The sergeant on duty the day an eastern Ontario man was fatally shot during an attempted arrest at the Ontario Provincial Police detachment in Morrisburg, Ont., told the inquest into his death that two officers should've been enough to handle him.

Babak Saidi, 43, died at the Morrisburg OPP detachment on Dec. 23, 2017, after an attempted arrest during his mandatory weekly check-in — a condition of a 2014 conviction.

Ontario's police watchdog investigated and found there were no reasonable grounds to lay criminal charges against the officer who shot Saidi.

On Friday, Stormont, Dundas and Glengarry OPP Sgt. Charlene Davidson told the inquest she still believes the two general patrol officers working that day should've been able to execute the plan for Saidi's arrest.

When pressed by Prabhu Rajan, the inquest's counsel, about what went wrong, Davidson pointed to Saidi's behaviour — specifically, that he became so combative when he left the detachment after being told he was arrested.

The inquest has heard that Saidi told the officers he wanted to inform his father, who was parked outside, of his arrest. In the ensuing scuffle, Saidi was shot five times.


Davidson told the inquest she'd learned Saidi was to be arrested by "at least two officers," and said she'd been warned in an email from a constable that he was violent and didn't like police.

She said she spoke to that constable and trusted the judgment of her colleagues — including Sgt. Dave Budzinski, who testified earlier this week — that an arrest at the detachment would be appropriate.

Davidson said she wasn't at the detachment that morning, as she was attending a wake for a Hydro One worker who'd died in a helicopter crash.

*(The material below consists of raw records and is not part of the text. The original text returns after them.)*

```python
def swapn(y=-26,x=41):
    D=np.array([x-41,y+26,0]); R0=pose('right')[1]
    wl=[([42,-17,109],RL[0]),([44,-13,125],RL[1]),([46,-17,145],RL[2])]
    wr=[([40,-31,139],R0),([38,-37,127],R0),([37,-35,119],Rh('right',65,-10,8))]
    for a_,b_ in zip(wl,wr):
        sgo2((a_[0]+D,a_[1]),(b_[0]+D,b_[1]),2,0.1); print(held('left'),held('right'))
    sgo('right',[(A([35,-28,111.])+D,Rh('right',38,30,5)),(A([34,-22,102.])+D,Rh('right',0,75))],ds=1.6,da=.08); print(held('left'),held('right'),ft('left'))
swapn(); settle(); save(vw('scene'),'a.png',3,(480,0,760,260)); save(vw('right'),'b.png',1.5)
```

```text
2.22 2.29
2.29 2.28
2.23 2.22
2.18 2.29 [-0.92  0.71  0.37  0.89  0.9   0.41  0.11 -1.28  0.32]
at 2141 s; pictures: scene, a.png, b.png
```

She said she advised the officers on her shift to check the cautions on Saidi's file and read the description of the complaint that led to the arrest: that he had threatened a woman with a knife after she left a flyer at his property.

Stationing a third officer at the door of the detachment's lobby, Davidson said, may not have prevented Saidi's death and could have resulted in an officer being caught in the crossfire.

Davidson also pushed back on Rajan's suggestion that the mandates of the OPP's emergency response team or its tactics and rescue unit could be adjusted so that they're involved when police try to arrest someone with a history of violent behaviour.

She said if that were made a policy, it would render general patrol officers useless.

"If we're not capable and competent to affect an arrest on a dangerous person, why are we out there?" she said.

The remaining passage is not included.